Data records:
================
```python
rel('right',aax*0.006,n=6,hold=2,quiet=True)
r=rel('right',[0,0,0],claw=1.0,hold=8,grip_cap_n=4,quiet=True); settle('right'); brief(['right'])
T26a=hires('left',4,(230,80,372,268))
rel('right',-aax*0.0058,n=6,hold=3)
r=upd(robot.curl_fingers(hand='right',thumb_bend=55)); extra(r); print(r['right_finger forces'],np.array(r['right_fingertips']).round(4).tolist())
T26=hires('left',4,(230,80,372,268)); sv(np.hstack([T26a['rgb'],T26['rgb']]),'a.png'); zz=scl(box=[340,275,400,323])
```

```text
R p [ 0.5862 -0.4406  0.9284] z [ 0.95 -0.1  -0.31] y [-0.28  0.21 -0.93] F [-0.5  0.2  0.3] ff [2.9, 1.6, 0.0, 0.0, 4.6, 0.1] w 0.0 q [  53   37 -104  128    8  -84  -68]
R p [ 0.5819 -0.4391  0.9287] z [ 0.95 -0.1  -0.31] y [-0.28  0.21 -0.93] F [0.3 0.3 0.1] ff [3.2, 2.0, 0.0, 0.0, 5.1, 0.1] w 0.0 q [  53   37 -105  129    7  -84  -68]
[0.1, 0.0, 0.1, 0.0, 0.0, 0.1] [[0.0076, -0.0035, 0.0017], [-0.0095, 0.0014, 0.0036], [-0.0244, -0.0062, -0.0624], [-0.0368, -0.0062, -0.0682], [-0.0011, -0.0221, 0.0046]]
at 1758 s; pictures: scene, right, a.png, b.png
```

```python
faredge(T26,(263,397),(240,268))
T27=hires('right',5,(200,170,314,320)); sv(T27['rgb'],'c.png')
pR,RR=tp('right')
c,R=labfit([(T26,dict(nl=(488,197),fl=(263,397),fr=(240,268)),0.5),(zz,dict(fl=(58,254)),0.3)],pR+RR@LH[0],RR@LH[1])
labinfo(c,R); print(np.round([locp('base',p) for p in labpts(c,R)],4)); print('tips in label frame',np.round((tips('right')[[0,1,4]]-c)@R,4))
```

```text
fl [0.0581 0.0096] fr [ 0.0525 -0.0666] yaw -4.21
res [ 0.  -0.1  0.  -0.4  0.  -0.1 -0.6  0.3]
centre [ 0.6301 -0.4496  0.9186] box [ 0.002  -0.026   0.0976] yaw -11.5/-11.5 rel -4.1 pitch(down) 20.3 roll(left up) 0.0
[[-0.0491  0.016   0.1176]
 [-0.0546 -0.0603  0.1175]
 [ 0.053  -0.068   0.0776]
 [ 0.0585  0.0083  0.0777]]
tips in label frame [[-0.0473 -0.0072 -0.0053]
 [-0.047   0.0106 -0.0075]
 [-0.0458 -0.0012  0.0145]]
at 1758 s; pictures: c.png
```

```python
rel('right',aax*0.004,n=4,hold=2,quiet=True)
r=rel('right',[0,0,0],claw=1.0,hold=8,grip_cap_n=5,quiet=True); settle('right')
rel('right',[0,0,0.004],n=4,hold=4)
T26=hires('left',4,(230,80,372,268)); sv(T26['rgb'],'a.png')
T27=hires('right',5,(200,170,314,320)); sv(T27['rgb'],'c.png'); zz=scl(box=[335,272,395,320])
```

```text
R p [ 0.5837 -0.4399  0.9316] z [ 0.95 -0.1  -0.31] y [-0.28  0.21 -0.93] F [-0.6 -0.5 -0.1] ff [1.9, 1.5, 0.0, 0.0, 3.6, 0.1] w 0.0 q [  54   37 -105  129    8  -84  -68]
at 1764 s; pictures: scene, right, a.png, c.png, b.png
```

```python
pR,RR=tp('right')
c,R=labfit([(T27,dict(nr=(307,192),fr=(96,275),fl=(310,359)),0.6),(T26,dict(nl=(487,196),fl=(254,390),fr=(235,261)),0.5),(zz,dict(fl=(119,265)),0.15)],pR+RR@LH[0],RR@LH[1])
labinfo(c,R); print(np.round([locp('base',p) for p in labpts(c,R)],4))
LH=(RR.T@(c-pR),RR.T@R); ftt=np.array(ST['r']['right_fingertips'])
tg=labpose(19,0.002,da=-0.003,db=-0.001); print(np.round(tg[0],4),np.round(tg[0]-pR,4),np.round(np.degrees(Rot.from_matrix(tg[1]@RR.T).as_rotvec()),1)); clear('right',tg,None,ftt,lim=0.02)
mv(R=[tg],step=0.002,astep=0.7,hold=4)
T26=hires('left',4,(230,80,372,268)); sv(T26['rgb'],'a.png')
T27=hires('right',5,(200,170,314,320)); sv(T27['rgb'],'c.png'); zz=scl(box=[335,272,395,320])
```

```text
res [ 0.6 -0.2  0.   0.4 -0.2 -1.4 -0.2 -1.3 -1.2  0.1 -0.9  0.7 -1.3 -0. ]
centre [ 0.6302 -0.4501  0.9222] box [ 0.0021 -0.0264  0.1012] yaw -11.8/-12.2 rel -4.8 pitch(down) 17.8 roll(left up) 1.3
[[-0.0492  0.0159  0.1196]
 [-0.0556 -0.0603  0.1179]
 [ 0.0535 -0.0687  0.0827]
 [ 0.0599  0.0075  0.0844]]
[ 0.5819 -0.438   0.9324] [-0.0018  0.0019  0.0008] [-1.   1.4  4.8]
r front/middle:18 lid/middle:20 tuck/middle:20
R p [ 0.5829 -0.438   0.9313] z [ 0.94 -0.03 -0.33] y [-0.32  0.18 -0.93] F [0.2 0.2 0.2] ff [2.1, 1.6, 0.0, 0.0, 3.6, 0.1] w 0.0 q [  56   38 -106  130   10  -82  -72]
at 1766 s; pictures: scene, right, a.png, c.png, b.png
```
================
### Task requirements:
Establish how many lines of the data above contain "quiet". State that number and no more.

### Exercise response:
4